Mary Alice: “I started playing the piano when I was three. I was so young that I don’t remember starting. I got a piano for Christmas a couple of years later. Every morning, I went straight to the piano and started playing.
Music was probably the most important part of my childhood. In third grade, I went to choir practice with a friend as an outing after school. The piano player didn’t show up, so the choir director asked if anyone could play the piano. I raised my hand. I joined the Baptist church and started playing for all of the choirs. One of those was a teenage boy quartet that played at Baptist revivals. I didn’t realize that one revival had snake handling. I almost had a stroke.”
Sarah: “You grew up in a segregated time but played piano for all churches. Black and White. Music exposed you to other cultures in different communities. I think that’s why you raised me with open ideas.”
Mary Alice: “Then I went to school on a music scholarship at Southern Miss. I learned early that being an accompanist is the role I’m comfortable in. I want to be helping in the background.”

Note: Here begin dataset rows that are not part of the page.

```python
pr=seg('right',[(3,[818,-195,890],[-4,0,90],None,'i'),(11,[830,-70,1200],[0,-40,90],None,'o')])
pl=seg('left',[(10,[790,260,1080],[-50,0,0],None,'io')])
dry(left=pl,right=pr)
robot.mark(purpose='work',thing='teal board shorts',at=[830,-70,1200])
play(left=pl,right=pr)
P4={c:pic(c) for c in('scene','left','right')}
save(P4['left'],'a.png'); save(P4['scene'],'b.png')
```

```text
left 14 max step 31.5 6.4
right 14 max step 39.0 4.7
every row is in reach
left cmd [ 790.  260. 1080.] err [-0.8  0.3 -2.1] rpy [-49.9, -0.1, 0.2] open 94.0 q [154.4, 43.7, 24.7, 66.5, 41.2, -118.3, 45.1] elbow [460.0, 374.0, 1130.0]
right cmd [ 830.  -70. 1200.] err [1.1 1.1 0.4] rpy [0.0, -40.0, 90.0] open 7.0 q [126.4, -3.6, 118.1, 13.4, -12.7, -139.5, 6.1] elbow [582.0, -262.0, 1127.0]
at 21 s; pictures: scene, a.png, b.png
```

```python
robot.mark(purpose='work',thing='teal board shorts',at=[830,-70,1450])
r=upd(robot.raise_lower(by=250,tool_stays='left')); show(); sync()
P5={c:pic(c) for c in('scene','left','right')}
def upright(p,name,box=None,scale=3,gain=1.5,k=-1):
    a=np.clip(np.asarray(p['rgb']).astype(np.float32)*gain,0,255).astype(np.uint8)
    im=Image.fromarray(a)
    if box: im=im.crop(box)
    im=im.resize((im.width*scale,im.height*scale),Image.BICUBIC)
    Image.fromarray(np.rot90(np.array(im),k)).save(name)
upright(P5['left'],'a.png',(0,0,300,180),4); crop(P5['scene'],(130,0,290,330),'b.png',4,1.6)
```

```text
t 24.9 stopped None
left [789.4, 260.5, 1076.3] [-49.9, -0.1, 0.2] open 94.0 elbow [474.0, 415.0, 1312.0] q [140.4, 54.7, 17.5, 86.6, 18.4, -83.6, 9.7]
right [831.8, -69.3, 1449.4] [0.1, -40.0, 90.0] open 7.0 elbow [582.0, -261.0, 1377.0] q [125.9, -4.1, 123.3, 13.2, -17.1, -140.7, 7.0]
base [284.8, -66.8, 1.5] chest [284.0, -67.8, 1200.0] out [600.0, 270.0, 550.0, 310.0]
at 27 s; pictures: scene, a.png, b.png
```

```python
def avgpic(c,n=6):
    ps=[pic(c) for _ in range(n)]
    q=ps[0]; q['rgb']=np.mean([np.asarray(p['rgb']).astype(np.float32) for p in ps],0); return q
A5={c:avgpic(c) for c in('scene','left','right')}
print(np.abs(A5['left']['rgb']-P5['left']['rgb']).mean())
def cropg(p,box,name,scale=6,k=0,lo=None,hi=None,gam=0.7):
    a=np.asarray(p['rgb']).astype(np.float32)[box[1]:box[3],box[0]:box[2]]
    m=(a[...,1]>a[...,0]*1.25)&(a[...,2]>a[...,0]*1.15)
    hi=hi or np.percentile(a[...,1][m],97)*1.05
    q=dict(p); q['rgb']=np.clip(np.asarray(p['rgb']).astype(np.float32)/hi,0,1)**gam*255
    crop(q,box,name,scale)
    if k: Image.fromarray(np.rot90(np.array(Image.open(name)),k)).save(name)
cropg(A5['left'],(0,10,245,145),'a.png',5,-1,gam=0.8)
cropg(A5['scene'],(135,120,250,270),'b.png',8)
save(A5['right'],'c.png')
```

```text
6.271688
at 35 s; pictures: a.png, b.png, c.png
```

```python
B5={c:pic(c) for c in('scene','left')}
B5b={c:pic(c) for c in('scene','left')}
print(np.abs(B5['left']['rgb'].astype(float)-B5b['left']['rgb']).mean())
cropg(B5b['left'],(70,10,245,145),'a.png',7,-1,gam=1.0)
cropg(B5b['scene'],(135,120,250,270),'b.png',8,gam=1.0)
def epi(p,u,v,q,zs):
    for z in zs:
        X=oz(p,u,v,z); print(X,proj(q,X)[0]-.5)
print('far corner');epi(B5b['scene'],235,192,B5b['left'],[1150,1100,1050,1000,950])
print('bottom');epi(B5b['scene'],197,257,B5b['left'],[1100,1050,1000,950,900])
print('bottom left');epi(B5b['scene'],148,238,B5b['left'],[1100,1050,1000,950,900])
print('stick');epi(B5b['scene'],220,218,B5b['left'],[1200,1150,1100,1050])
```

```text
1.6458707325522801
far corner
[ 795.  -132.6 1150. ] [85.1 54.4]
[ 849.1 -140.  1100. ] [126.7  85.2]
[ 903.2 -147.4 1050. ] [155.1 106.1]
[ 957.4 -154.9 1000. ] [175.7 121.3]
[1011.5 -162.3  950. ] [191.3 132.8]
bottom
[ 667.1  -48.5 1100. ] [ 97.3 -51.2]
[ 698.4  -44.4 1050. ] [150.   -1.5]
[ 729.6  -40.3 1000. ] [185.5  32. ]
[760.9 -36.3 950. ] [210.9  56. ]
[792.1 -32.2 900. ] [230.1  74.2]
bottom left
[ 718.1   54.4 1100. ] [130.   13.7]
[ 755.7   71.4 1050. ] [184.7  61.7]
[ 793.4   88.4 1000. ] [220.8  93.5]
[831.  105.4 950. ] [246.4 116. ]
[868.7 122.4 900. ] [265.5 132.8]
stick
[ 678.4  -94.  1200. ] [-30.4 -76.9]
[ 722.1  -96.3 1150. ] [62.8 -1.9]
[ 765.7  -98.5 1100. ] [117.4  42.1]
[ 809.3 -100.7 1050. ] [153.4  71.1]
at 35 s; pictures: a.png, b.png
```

Sarah: “You don’t like attention. You like being the support.”
Mary Alice: “After I married your dad, I stopped playing music. I went to work for a roofing mill as a lab technician, taking samples in the mill every hour. Later, I became the shop steward. I started at the mill in 1972 and was the first woman to work there since World War II. Back then, if you got the opportunity to be in a man’s world, you took it to open doors for other women.
The head of the mill was married to Adelaide Marston, one of the owners of The Haunted Book Shop. They introduced me to Eugene Walter. He had just returned from Europe and was living with them at Termite Hall on Dauphin Street. Eugene and I became good friends; he taught me how to have a dinner party. I was divorced by then and didn’t have two nickels to rub together. I would get what we needed for less than $5 at the St. Vincent de Paul thrift store. We threw great parties that went into wee hours of the morning. Eugene would talk about Europe and his friends. He was a free education for Sarah.”
Sarah: “Mom and Eugene housed a gallery of his art collection in one room of our house in downtown Mobile. Called it the Gingko Gallery. She opened it on Saturdays as a European-style salon where Eugene greeted patrons. Sometimes, she dropped me off for a day with him. Every inch of his house was covered with art, books, and papers. I tried to help him organize them.”
Mary Alice: “Eugene and I once did an interview about our Christmas memories for Alabama Public Radio. I talked about making ambrosia in a special bowl with my grandmother. You’ll get that bowl one day since you’re an only child.”
Sarah: “You know I only buy you gifts that I want to get back later on.
Mom has wonderful taste and was always a decade ahead. Now I see that she created magical worlds in our house. She speaks through everything she touches and makes things happen. She started the Jazz Blues Circle in Mobile, revitalizing the jazz scene in Mobile in the 1980s. She housed foreign visitors and was a founding member of the Cuban sister city society between Mobile and Havana.”
Mary Alice: “After your father and I divorced, I was a single mother raising a brilliant daughter. I looked for inexpensive ways to give you cultural enlightenment. I started playing the piano again for musical theater–a great experience for you, too.”
Sarah: “I learned from you that the shit in life gets real. But you do whatever it takes to care for others–even if that’s not the cool, creative thing you wanted to do. You worked at the roofing mill and other things that didn’t fit who you were, but you did it to take care of your family. But you were always integrating creativity in my life. You still set the tone for our relationship, making it clear that you will never stop wanting this connection with me. Your support gives me room to grow. I try to do this for my own kids.”
Mary Alice: “As I get older, I will need you more and more. But I will still be strong for you, too.”